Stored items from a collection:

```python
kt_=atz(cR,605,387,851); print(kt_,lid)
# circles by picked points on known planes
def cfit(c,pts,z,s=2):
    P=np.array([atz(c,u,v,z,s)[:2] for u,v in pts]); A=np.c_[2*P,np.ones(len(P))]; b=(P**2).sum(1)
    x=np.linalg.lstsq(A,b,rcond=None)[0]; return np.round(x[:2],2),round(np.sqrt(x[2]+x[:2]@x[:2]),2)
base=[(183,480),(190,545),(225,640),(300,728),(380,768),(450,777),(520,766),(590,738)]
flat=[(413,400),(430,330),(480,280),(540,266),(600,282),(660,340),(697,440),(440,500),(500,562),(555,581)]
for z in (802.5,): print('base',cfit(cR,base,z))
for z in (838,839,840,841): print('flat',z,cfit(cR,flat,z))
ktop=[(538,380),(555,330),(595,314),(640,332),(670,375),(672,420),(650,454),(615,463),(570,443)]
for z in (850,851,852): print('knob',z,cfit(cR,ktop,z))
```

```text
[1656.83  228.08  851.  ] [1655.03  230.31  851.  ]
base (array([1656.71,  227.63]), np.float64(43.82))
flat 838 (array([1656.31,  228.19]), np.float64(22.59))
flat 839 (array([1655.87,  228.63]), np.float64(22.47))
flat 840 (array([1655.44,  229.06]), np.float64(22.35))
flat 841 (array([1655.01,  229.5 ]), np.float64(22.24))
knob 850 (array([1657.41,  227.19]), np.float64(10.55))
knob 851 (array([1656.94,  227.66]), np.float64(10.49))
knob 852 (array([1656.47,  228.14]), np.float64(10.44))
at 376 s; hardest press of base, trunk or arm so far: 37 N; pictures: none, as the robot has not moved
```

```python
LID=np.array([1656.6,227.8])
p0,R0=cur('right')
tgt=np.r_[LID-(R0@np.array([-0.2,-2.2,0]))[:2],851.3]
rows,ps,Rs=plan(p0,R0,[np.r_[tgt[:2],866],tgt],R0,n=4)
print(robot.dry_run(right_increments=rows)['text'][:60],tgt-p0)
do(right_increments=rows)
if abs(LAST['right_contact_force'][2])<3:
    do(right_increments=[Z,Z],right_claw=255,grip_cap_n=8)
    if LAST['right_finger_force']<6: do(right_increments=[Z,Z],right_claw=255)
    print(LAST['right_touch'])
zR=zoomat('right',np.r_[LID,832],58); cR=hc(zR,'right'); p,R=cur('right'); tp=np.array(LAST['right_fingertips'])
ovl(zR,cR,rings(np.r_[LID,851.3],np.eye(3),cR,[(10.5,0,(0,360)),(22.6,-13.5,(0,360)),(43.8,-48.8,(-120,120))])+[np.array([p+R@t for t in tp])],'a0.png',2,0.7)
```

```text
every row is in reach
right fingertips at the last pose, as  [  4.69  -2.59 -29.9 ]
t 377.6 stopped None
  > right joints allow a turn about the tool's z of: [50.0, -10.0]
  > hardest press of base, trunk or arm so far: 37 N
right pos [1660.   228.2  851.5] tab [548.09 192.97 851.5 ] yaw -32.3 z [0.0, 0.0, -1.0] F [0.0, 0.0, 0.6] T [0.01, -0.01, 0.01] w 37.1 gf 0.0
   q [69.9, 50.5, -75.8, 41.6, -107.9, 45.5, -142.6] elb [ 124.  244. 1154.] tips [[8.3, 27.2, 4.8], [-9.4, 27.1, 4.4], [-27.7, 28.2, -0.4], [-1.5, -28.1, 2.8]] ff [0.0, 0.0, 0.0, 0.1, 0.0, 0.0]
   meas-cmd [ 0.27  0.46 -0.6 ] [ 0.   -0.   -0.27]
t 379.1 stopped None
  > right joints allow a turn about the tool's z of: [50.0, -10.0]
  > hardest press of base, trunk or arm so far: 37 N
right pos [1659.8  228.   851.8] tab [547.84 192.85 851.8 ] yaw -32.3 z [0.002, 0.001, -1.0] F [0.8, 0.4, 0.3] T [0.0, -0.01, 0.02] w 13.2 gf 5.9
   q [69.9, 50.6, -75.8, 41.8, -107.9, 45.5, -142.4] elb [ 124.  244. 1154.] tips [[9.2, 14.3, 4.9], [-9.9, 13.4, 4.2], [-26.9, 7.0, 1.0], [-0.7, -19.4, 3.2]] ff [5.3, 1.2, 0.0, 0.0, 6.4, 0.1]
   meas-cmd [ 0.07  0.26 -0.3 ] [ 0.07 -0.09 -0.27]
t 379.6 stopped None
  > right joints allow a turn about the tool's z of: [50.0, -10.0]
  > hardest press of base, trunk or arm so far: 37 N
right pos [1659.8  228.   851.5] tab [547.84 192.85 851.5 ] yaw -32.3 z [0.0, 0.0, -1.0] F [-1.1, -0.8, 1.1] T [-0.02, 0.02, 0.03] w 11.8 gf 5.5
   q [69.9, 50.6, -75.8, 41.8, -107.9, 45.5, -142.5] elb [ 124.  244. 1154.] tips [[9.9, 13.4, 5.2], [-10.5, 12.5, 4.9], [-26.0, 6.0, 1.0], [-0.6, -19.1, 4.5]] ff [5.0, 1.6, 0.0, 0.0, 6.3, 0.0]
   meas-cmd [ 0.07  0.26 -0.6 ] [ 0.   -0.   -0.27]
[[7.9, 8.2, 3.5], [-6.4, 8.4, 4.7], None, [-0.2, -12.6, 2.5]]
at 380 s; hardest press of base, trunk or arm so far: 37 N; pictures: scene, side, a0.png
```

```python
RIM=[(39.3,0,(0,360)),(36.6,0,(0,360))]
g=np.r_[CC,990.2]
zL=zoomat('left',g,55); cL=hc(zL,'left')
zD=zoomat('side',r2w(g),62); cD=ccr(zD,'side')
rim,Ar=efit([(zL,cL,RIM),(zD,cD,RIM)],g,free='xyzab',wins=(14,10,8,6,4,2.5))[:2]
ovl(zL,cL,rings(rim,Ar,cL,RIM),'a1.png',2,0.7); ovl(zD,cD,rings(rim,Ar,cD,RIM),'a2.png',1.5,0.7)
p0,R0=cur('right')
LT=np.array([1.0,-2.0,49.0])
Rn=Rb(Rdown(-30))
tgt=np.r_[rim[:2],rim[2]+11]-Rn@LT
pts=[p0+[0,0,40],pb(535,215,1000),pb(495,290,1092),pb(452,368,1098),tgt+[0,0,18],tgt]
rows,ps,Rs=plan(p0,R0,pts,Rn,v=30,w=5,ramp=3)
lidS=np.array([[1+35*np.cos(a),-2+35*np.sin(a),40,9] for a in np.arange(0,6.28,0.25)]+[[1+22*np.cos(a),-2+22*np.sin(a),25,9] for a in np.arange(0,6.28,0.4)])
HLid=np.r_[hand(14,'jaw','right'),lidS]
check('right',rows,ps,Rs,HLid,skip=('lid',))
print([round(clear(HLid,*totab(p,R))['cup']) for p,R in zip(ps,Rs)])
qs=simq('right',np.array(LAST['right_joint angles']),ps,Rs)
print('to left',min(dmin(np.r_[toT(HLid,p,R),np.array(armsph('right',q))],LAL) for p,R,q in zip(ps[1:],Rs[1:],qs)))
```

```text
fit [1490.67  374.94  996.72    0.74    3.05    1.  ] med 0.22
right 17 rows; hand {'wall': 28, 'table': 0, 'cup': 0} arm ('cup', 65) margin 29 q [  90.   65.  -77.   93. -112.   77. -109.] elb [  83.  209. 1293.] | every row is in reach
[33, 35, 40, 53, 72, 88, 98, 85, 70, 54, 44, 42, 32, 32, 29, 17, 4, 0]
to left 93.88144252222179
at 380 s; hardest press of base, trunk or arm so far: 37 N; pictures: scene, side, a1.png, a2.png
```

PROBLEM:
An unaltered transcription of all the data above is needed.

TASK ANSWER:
```python
kt_=atz(cR,605,387,851); print(kt_,lid)
# circles by picked points on known planes
def cfit(c,pts,z,s=2):
    P=np.array([atz(c,u,v,z,s)[:2] for u,v in pts]); A=np.c_[2*P,np.ones(len(P))]; b=(P**2).sum(1)
    x=np.linalg.lstsq(A,b,rcond=None)[0]; return np.round(x[:2],2),round(np.sqrt(x[2]+x[:2]@x[:2]),2)
base=[(183,480),(190,545),(225,640),(300,728),(380,768),(450,777),(520,766),(590,738)]
flat=[(413,400),(430,330),(480,280),(540,266),(600,282),(660,340),(697,440),(440,500),(500,562),(555,581)]
for z in (802.5,): print('base',cfit(cR,base,z))
for z in (838,839,840,841): print('flat',z,cfit(cR,flat,z))
ktop=[(538,380),(555,330),(595,314),(640,332),(670,375),(672,420),(650,454),(615,463),(570,443)]
for z in (850,851,852): print('knob',z,cfit(cR,ktop,z))
```

```text
[1656.83  228.08  851.  ] [1655.03  230.31  851.  ]
base (array([1656.71,  227.63]), np.float64(43.82))
flat 838 (array([1656.31,  228.19]), np.float64(22.59))
flat 839 (array([1655.87,  228.63]), np.float64(22.47))
flat 840 (array([1655.44,  229.06]), np.float64(22.35))
flat 841 (array([1655.01,  229.5 ]), np.float64(22.24))
knob 850 (array([1657.41,  227.19]), np.float64(10.55))
knob 851 (array([1656.94,  227.66]), np.float64(10.49))
knob 852 (array([1656.47,  228.14]), np.float64(10.44))
at 376 s; hardest press of base, trunk or arm so far: 37 N; pictures: none, as the robot has not moved
```

```python
LID=np.array([1656.6,227.8])
p0,R0=cur('right')
tgt=np.r_[LID-(R0@np.array([-0.2,-2.2,0]))[:2],851.3]
rows,ps,Rs=plan(p0,R0,[np.r_[tgt[:2],866],tgt],R0,n=4)
print(robot.dry_run(right_increments=rows)['text'][:60],tgt-p0)
do(right_increments=rows)
if abs(LAST['right_contact_force'][2])<3:
    do(right_increments=[Z,Z],right_claw=255,grip_cap_n=8)
    if LAST['right_finger_force']<6: do(right_increments=[Z,Z],right_claw=255)
    print(LAST['right_touch'])
zR=zoomat('right',np.r_[LID,832],58); cR=hc(zR,'right'); p,R=cur('right'); tp=np.array(LAST['right_fingertips'])
ovl(zR,cR,rings(np.r_[LID,851.3],np.eye(3),cR,[(10.5,0,(0,360)),(22.6,-13.5,(0,360)),(43.8,-48.8,(-120,120))])+[np.array([p+R@t for t in tp])],'a0.png',2,0.7)
```

```text
every row is in reach
right fingertips at the last pose, as  [  4.69  -2.59 -29.9 ]
t 377.6 stopped None
  > right joints allow a turn about the tool's z of: [50.0, -10.0]
  > hardest press of base, trunk or arm so far: 37 N
right pos [1660.   228.2  851.5] tab [548.09 192.97 851.5 ] yaw -32.3 z [0.0, 0.0, -1.0] F [0.0, 0.0, 0.6] T [0.01, -0.01, 0.01] w 37.1 gf 0.0
   q [69.9, 50.5, -75.8, 41.6, -107.9, 45.5, -142.6] elb [ 124.  244. 1154.] tips [[8.3, 27.2, 4.8], [-9.4, 27.1, 4.4], [-27.7, 28.2, -0.4], [-1.5, -28.1, 2.8]] ff [0.0, 0.0, 0.0, 0.1, 0.0, 0.0]
   meas-cmd [ 0.27  0.46 -0.6 ] [ 0.   -0.   -0.27]
t 379.1 stopped None
  > right joints allow a turn about the tool's z of: [50.0, -10.0]
  > hardest press of base, trunk or arm so far: 37 N
right pos [1659.8  228.   851.8] tab [547.84 192.85 851.8 ] yaw -32.3 z [0.002, 0.001, -1.0] F [0.8, 0.4, 0.3] T [0.0, -0.01, 0.02] w 13.2 gf 5.9
   q [69.9, 50.6, -75.8, 41.8, -107.9, 45.5, -142.4] elb [ 124.  244. 1154.] tips [[9.2, 14.3, 4.9], [-9.9, 13.4, 4.2], [-26.9, 7.0, 1.0], [-0.7, -19.4, 3.2]] ff [5.3, 1.2, 0.0, 0.0, 6.4, 0.1]
   meas-cmd [ 0.07  0.26 -0.3 ] [ 0.07 -0.09 -0.27]
t 379.6 stopped None
  > right joints allow a turn about the tool's z of: [50.0, -10.0]
  > hardest press of base, trunk or arm so far: 37 N
right pos [1659.8  228.   851.5] tab [547.84 192.85 851.5 ] yaw -32.3 z [0.0, 0.0, -1.0] F [-1.1, -0.8, 1.1] T [-0.02, 0.02, 0.03] w 11.8 gf 5.5
   q [69.9, 50.6, -75.8, 41.8, -107.9, 45.5, -142.5] elb [ 124.  244. 1154.] tips [[9.9, 13.4, 5.2], [-10.5, 12.5, 4.9], [-26.0, 6.0, 1.0], [-0.6, -19.1, 4.5]] ff [5.0, 1.6, 0.0, 0.0, 6.3, 0.0]
   meas-cmd [ 0.07  0.26 -0.6 ] [ 0.   -0.   -0.27]
[[7.9, 8.2, 3.5], [-6.4, 8.4, 4.7], None, [-0.2, -12.6, 2.5]]
at 380 s; hardest press of base, trunk or arm so far: 37 N; pictures: scene, side, a0.png
```

```python
RIM=[(39.3,0,(0,360)),(36.6,0,(0,360))]
g=np.r_[CC,990.2]
zL=zoomat('left',g,55); cL=hc(zL,'left')
zD=zoomat('side',r2w(g),62); cD=ccr(zD,'side')
rim,Ar=efit([(zL,cL,RIM),(zD,cD,RIM)],g,free='xyzab',wins=(14,10,8,6,4,2.5))[:2]
ovl(zL,cL,rings(rim,Ar,cL,RIM),'a1.png',2,0.7); ovl(zD,cD,rings(rim,Ar,cD,RIM),'a2.png',1.5,0.7)
p0,R0=cur('right')
LT=np.array([1.0,-2.0,49.0])
Rn=Rb(Rdown(-30))
tgt=np.r_[rim[:2],rim[2]+11]-Rn@LT
pts=[p0+[0,0,40],pb(535,215,1000),pb(495,290,1092),pb(452,368,1098),tgt+[0,0,18],tgt]
rows,ps,Rs=plan(p0,R0,pts,Rn,v=30,w=5,ramp=3)
lidS=np.array([[1+35*np.cos(a),-2+35*np.sin(a),40,9] for a in np.arange(0,6.28,0.25)]+[[1+22*np.cos(a),-2+22*np.sin(a),25,9] for a in np.arange(0,6.28,0.4)])
HLid=np.r_[hand(14,'jaw','right'),lidS]
check('right',rows,ps,Rs,HLid,skip=('lid',))
print([round(clear(HLid,*totab(p,R))['cup']) for p,R in zip(ps,Rs)])
qs=simq('right',np.array(LAST['right_joint angles']),ps,Rs)
print('to left',min(dmin(np.r_[toT(HLid,p,R),np.array(armsph('right',q))],LAL) for p,R,q in zip(ps[1:],Rs[1:],qs)))
```

```text
fit [1490.67  374.94  996.72    0.74    3.05    1.  ] med 0.22
right 17 rows; hand {'wall': 28, 'table': 0, 'cup': 0} arm ('cup', 65) margin 29 q [  90.   65.  -77.   93. -112.   77. -109.] elb [  83.  209. 1293.] | every row is in reach
[33, 35, 40, 53, 72, 88, 98, 85, 70, 54, 44, 42, 32, 32, 29, 17, 4, 0]
to left 93.88144252222179
at 380 s; hardest press of base, trunk or arm so far: 37 N; pictures: scene, side, a1.png, a2.png
```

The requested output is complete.